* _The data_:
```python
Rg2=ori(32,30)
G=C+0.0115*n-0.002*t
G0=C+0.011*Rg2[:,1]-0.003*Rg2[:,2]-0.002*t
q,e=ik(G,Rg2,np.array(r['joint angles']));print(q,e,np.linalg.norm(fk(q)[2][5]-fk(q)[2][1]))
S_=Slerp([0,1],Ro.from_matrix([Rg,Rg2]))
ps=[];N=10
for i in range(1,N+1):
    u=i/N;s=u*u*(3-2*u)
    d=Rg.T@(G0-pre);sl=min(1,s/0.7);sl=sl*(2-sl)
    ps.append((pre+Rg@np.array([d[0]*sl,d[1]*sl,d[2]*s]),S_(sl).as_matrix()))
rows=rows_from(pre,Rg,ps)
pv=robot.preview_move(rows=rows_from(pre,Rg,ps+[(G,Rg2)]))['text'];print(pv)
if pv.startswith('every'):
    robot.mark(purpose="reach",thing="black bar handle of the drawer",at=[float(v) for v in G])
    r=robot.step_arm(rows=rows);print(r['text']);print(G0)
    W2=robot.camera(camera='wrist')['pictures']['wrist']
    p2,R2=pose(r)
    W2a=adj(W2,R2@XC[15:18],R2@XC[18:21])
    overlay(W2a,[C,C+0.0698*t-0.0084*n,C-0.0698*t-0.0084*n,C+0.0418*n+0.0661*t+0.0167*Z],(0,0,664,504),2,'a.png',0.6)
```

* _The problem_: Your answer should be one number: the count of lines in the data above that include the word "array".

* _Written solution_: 2